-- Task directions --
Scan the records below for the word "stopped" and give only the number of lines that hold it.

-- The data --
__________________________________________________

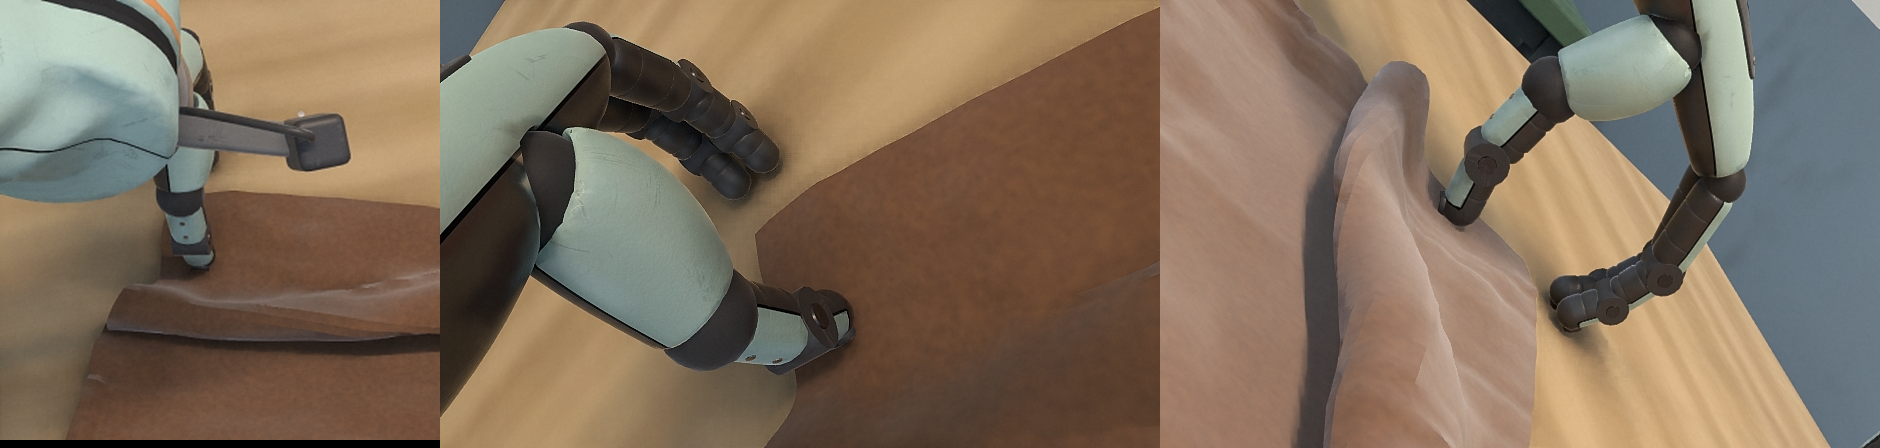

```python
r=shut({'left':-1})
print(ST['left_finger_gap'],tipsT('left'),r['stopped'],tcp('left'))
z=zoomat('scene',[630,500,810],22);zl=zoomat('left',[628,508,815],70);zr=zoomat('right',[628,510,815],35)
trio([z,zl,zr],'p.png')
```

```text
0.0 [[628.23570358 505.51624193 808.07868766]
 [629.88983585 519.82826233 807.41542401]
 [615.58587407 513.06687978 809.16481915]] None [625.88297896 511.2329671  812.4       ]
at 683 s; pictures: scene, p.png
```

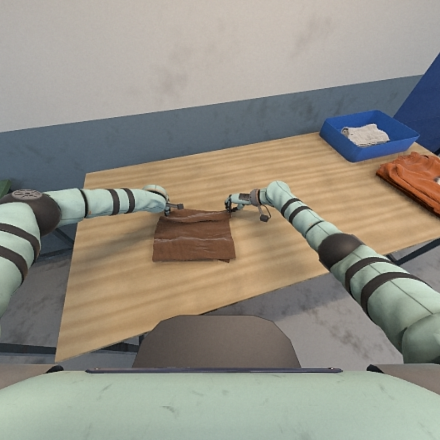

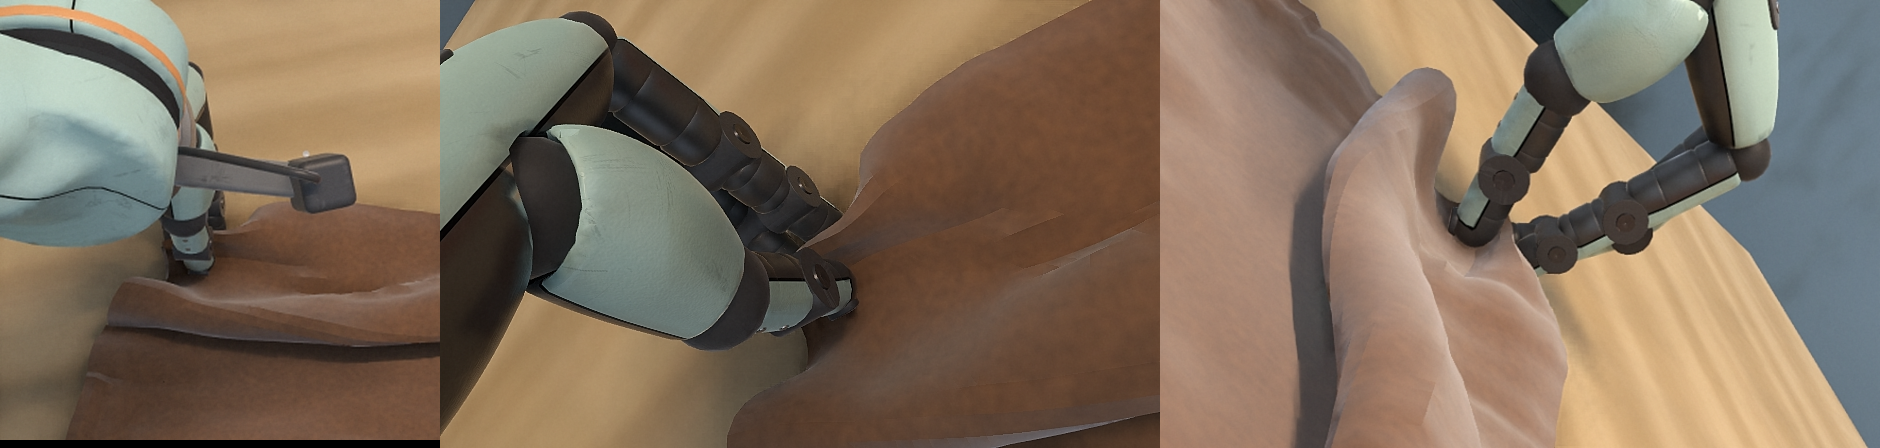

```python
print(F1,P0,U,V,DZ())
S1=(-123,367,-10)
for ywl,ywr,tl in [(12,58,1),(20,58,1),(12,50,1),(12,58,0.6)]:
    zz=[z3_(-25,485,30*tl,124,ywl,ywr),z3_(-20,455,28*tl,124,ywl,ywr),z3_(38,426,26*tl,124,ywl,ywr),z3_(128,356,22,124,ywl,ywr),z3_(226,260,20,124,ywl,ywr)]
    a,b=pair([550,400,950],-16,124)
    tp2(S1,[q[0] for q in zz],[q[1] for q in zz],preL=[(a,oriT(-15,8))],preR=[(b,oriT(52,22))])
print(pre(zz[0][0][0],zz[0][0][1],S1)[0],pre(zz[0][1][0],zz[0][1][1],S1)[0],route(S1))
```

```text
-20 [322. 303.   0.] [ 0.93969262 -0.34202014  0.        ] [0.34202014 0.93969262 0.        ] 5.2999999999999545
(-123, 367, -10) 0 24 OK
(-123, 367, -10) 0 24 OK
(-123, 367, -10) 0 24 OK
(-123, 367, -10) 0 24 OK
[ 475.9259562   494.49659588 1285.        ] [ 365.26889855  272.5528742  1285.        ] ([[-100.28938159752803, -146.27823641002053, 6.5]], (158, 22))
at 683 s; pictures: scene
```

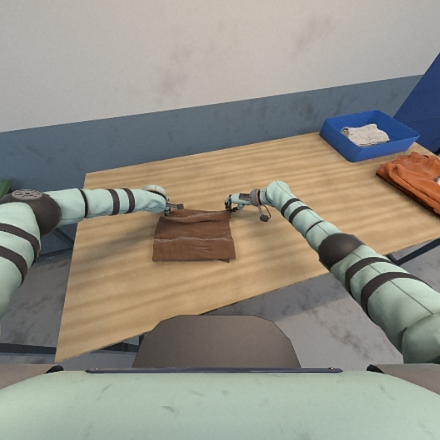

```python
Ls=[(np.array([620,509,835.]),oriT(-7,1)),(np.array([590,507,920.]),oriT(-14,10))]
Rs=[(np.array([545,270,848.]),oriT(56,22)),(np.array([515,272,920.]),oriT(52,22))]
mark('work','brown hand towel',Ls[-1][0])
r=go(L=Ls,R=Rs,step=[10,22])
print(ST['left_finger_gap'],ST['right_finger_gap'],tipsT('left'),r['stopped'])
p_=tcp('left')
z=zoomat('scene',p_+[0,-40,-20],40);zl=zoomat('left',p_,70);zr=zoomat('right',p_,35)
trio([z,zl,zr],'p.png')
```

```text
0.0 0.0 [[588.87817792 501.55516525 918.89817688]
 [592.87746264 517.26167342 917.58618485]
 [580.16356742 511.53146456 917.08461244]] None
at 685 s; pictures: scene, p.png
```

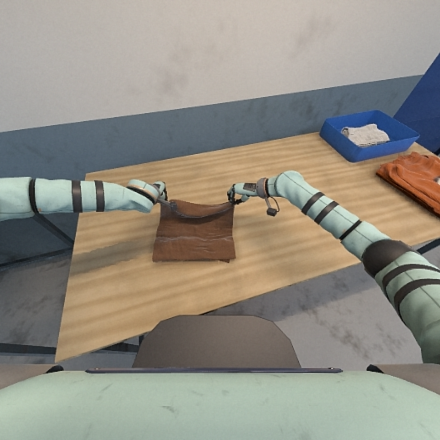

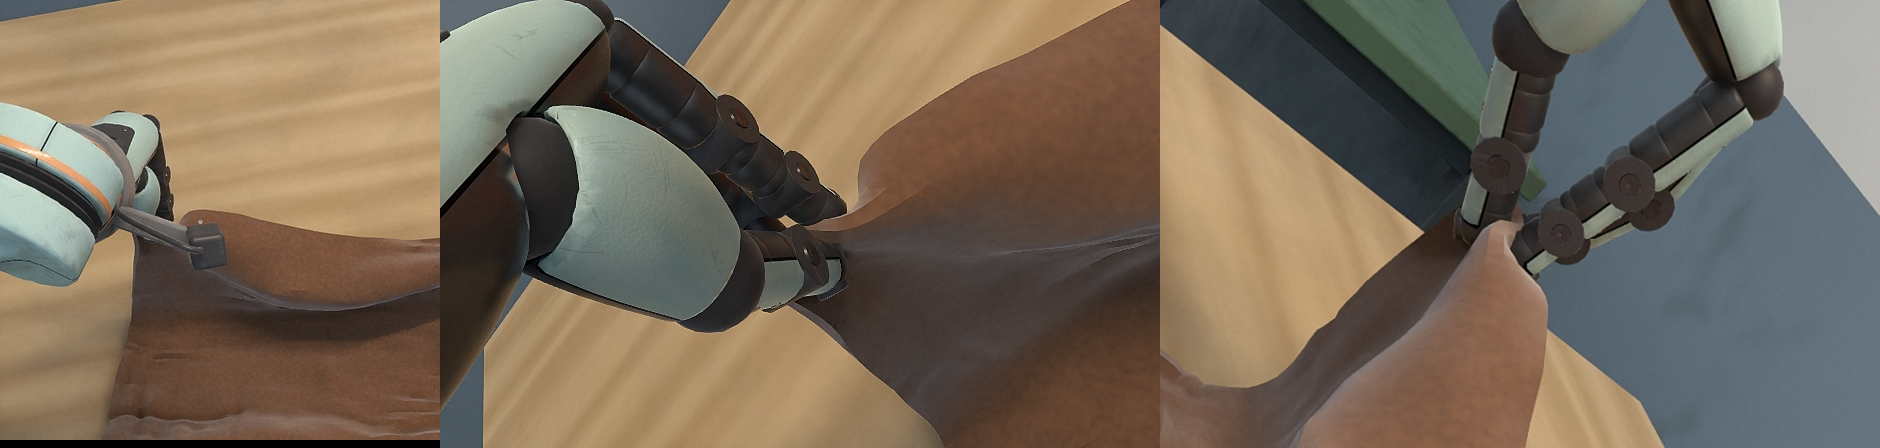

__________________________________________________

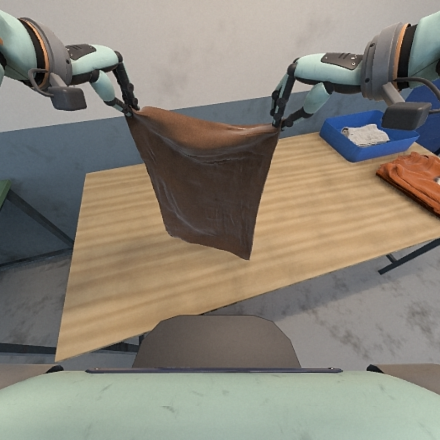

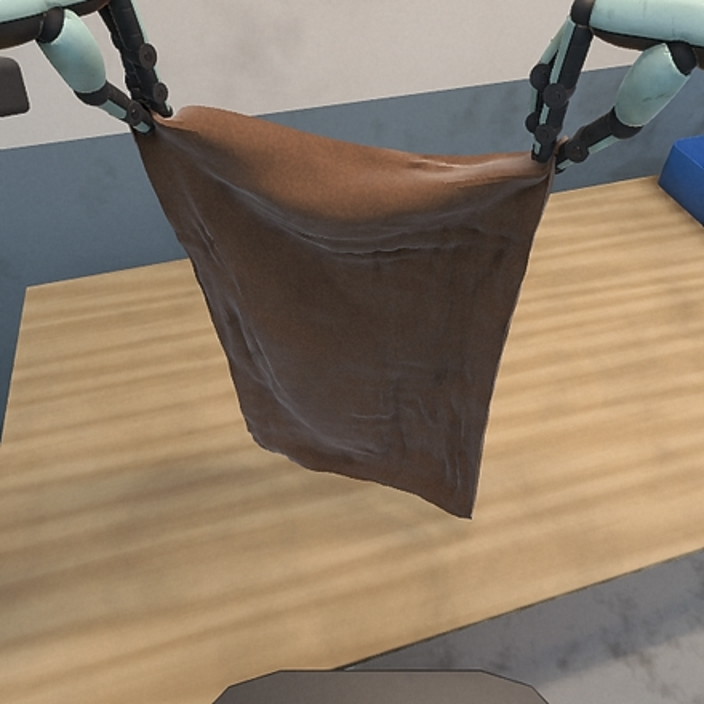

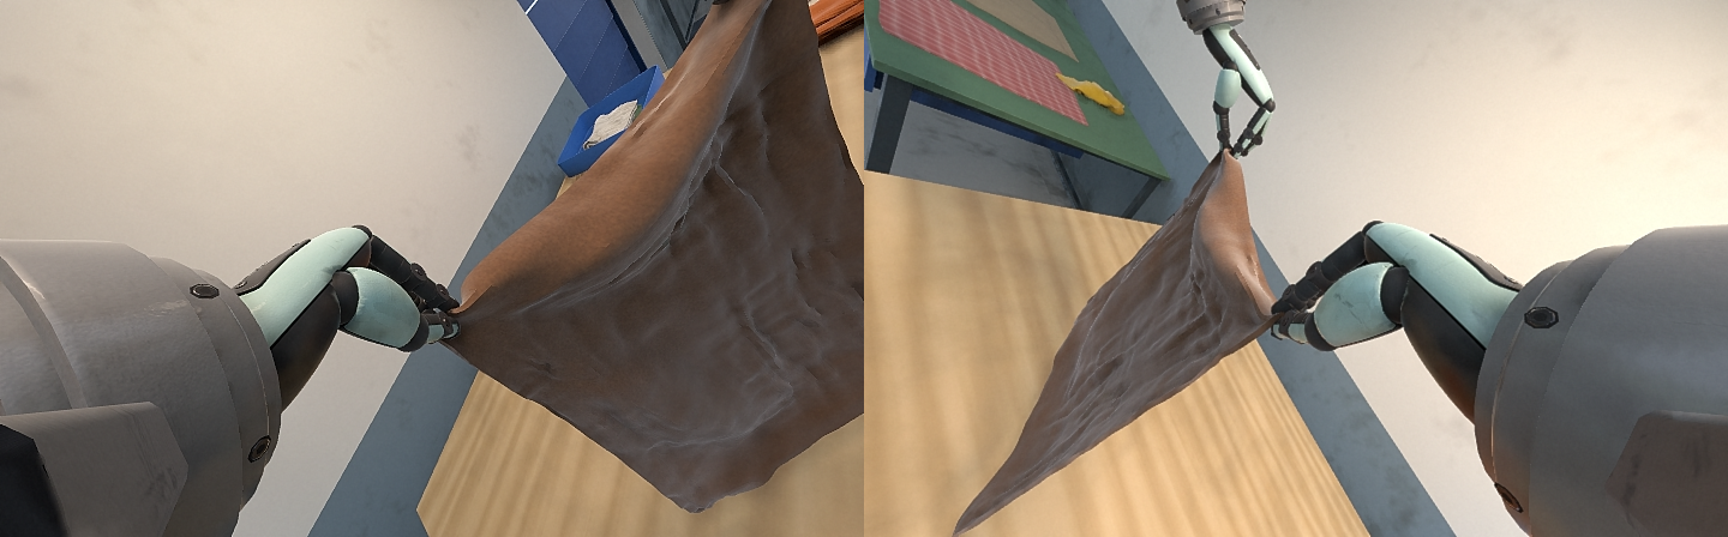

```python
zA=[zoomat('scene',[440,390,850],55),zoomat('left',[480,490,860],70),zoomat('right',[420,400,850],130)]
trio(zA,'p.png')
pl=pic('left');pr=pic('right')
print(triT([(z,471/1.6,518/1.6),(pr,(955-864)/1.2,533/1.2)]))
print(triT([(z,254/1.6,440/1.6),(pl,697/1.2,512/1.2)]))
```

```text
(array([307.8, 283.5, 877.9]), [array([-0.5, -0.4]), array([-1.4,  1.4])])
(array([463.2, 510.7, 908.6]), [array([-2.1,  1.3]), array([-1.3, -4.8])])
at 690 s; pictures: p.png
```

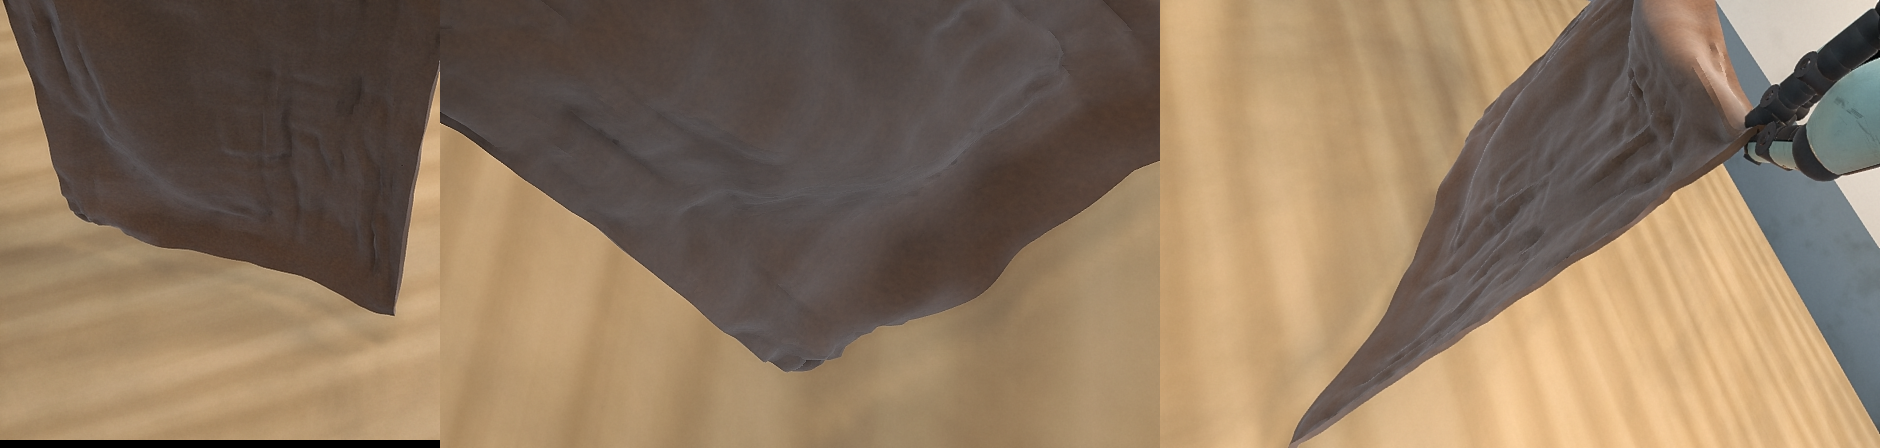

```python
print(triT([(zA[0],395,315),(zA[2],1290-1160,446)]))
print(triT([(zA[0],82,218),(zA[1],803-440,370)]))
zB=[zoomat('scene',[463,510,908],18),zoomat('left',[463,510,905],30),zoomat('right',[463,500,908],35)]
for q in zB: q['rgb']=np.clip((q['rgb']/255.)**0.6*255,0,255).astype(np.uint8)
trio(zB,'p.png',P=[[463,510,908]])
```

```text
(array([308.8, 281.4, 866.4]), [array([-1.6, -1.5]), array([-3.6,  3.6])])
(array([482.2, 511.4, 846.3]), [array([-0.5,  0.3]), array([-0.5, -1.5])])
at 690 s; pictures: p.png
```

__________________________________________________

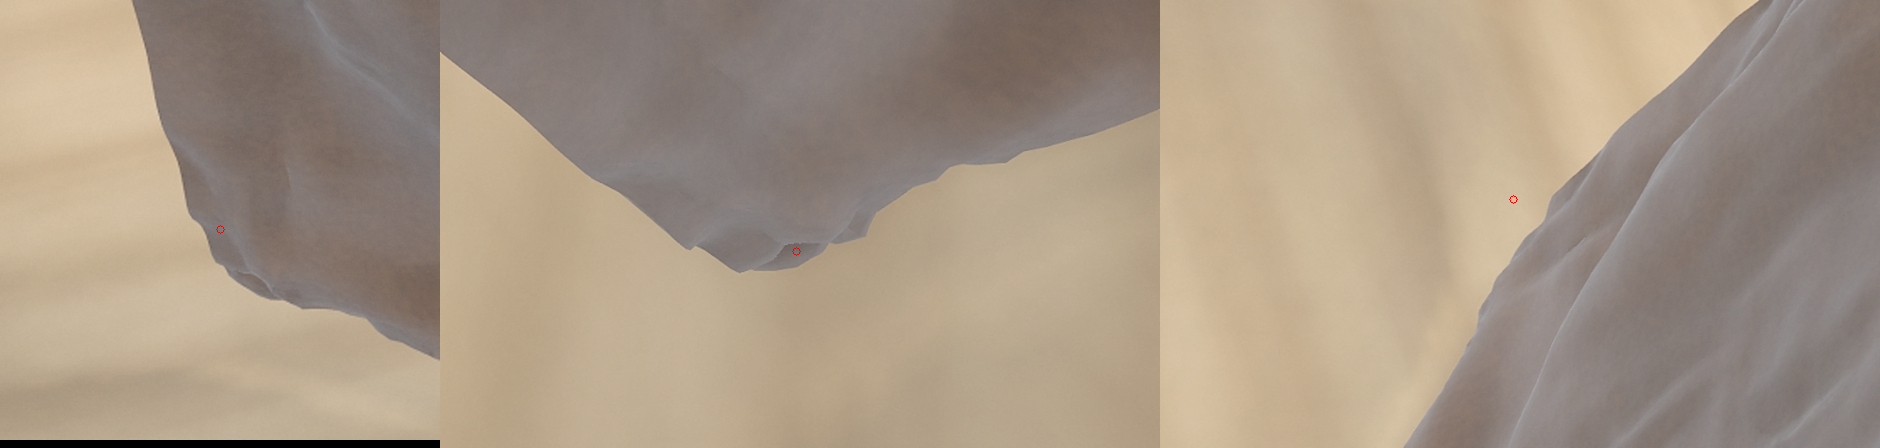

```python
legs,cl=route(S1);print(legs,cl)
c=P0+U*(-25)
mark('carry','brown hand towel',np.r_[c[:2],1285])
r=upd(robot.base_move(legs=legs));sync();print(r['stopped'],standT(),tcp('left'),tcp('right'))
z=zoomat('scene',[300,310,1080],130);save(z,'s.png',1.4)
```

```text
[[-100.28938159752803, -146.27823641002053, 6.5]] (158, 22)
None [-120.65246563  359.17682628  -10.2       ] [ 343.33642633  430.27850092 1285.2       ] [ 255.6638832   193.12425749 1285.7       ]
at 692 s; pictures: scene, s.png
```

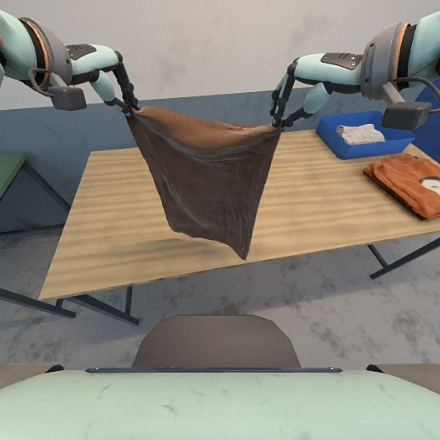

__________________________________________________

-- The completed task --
3